I had thought my flight was through United Airlines and got in line for domestic flights. It was a long line and I was kind of worried that the security line would be just as long and that I could miss my flight. After a half hour or forty-five minutes of waiting in line I got to a machine to get my boarding pass only to be told my reservations were not in the system and that United didn’t even have a flight near the time mine was supposed to be. After a quick phone call to my girlfriend that seemed endless and painful at the time, I was informed that my flight was actually with US Airways. It was nearly five and I needed to get my boarding passes, get through security and get on my flight. Luckily there was a one-person wait for US Air’s check in desk and the line for security wasn’t bad. The only problem was that I was informed my second flight might have been over sold and seats might not be available but there was nothing I could do about that. I managed to get through it all and to my gate of departure by 5:30 only to find out my flight was being delayed. This gave me enough time to get a sandwich from subway for dinner but ate wearily worrying if I would make my connecting flight in Charlotte, North Carolina since I only had a forty-minute layover. We started boarding after six when departure was originally scheduled and didn’t take off until six-thirty.

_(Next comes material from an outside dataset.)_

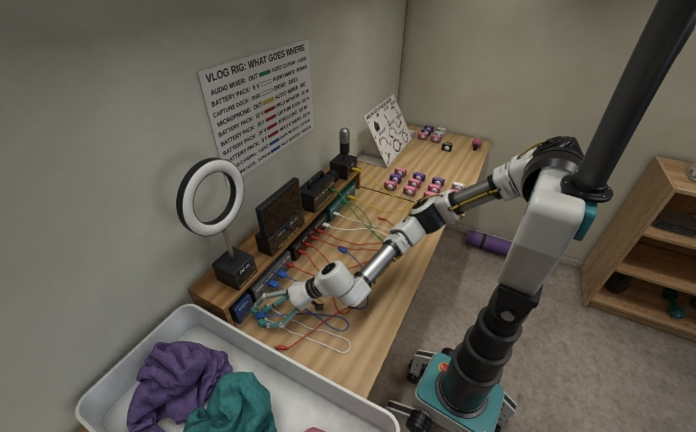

Immediately after take off I leaned my head against the wall of the plane and passed out until I was awoken by the captain informing of the planes’ final descent. After we were allowed to turn on cell phones I checked the time to find that I had only fifteen minutes to find my other gate and board the plane if it was running on time. I’d been in the Charlotte airport before but it had been a couple years. My gates were on opposite sides of the terminal from each other and I booked it the entire way getting to my gate with only a few people in line to get on the plane and not knowing if I had a seat or not. When I got to the counter I was out of breath and sweaty, I held out my ticket with no seat assignment on it and inquired about whether or not I was getting on this plane. I was no where near prepared to be stuck in Charlotte trying to figure out how to either get to Denver or get back home. I wouldn’t even know where to begin in that situation. The guy taking tickets looked at my blank ticket and compared it to others on the desk and handed me my actual boarding pass with my name on it and a seat assignment.

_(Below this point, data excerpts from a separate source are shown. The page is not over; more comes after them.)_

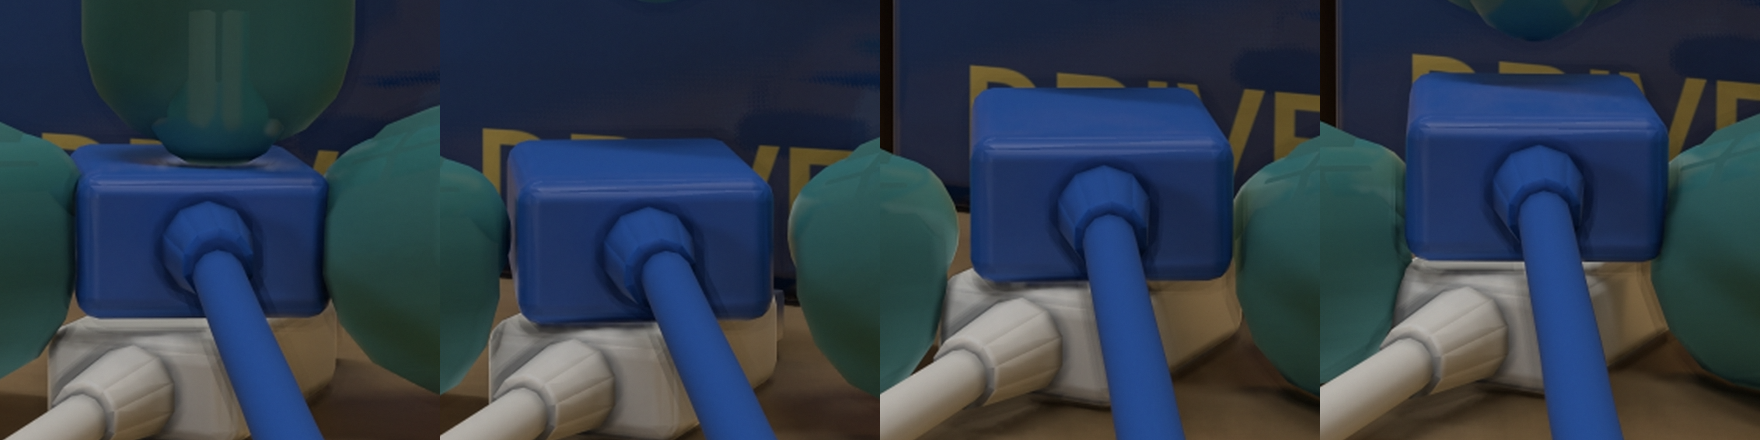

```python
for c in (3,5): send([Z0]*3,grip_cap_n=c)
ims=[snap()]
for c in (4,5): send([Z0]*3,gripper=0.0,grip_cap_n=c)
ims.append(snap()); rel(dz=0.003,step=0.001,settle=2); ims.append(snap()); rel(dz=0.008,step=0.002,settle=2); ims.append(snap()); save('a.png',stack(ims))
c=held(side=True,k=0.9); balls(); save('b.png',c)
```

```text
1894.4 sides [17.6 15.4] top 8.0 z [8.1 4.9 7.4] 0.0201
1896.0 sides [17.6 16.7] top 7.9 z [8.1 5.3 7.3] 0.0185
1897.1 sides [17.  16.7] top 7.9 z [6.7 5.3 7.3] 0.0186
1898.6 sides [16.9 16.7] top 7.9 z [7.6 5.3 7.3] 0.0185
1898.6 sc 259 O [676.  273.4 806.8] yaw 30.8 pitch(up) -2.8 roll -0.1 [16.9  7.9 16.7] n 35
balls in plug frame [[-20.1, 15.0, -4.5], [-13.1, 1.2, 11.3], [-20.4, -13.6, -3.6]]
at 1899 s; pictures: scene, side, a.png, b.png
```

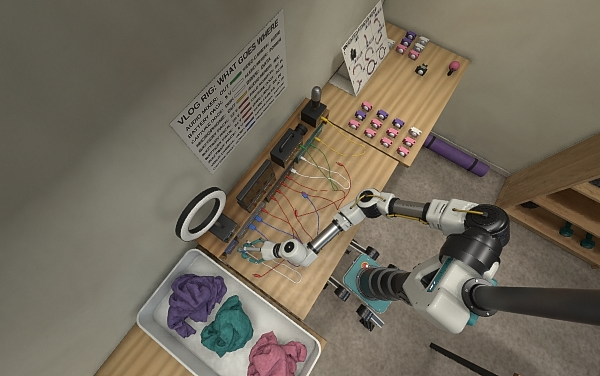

The plane was almost entirely full when I got on and almost everyone was settled already. I had an aisle seat next to a young, tan woman in her late twenties with long brown hair and a flowing purple hippy dress of sorts and her half black son of maybe three years. At first I got bad vibes from the lady because of the angry, bitchy way she was trying to calm down her son. They both went to sleep for a while and I tried as well but was too awake after the nap on the first flight and running across the airport. As the stewardess’ came around with drinks, the girl ordered two shots of vodka and juice while I ordered a coke. She turned to me and said that she’d been sick and that her remedy of the day was some Dayquil, Theraflu, and two shots of vodka and that so far it had been working or at least not making anything worse. For some reason she slipped in that she had been smoking a lot of weed, about an eighth to herself. Her name was Cayenne, “like the pepper,” she told me, and she “used to be a dancer, well a stripper really.” The conversation only kept getting weirder as we traded stories of our travels, me for skateboarding and her for apparently no reason other than to travel and see the world. I suspect that she had some sort of sugar daddy who was either a pimp or very well off drug dealer.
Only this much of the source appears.